Any recommendation for a bar on access must be made to the Executive Dean or nominee after consideration of an application by a candidate's supervisor. It shall be the responsibility of the supervisor to make the application as soon as is reasonably practicable. The recommendation must include a statement of the grounds on which the request is being made. Typically accepted grounds would be the commercial sensitivity of the research, which may have been partially sponsored by a commercial or industrial organisation.
When a bar on access has been granted, the candidate’s Supervisor will be notified. In the case of work which is deemed to be of relevance to Wales, the Faculty/School shall inform the librarian of the National Library of Wales that the work is to be withheld from access for a specified period.

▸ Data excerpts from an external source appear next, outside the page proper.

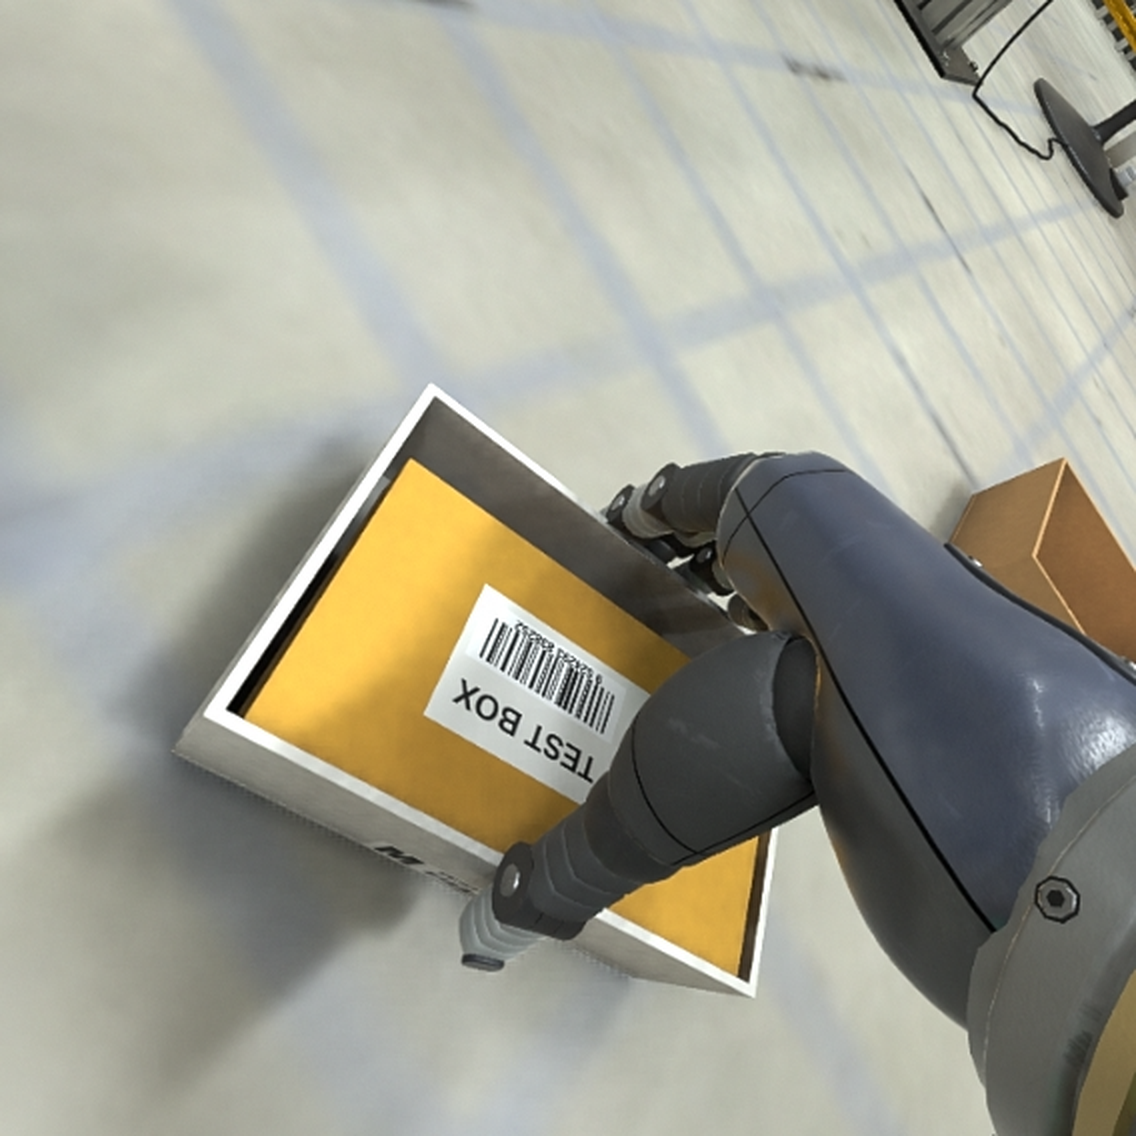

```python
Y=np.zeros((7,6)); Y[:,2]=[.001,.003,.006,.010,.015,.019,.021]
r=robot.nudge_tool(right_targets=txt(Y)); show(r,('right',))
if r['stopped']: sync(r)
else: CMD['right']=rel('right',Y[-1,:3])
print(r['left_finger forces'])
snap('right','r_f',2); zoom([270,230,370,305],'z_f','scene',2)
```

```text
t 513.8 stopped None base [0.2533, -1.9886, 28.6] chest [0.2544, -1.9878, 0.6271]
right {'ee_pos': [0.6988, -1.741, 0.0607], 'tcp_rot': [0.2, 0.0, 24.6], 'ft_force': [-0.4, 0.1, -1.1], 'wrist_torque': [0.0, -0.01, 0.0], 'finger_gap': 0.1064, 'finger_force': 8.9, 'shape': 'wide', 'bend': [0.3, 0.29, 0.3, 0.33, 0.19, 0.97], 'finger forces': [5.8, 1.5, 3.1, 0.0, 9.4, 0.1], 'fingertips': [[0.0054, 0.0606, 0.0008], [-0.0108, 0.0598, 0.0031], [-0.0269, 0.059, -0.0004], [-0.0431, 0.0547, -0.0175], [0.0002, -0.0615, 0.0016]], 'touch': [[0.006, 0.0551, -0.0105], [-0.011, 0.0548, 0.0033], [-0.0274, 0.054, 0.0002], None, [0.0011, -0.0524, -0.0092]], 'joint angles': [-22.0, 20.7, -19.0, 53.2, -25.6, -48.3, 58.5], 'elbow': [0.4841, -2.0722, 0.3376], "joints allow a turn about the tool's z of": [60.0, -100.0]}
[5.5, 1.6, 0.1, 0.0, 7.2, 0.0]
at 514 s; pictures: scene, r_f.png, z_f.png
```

Although the bar shall be regarded as operative as soon as the work is submitted, the period approved shall be calculated from the date on which the candidate is formally notified by the University that they have qualified for a degree.
On submission, a candidate shall be required to incorporate a signed statement within the work to indicate either:
- that the work, if successful, may be made available for inter-library loan or photocopying (subject to the law of copyright), and that the title and summary may be made available to outside organisations; or
- that the work, if successful, may be made so available after expiry of a bar.
Details on the constitution, roles and responsibilities of Examining Boards are contained in the Assessment Regulations for Postgraduate Taught Awards.
One copy should be stored by the Faculty/School for not less than two years. Where a student has submitted two soft bound copies the other copy should be made available for collection by the candidate, unless the content is deemed to be relevant to Wales, in which case the copy should be deposited in the University Library.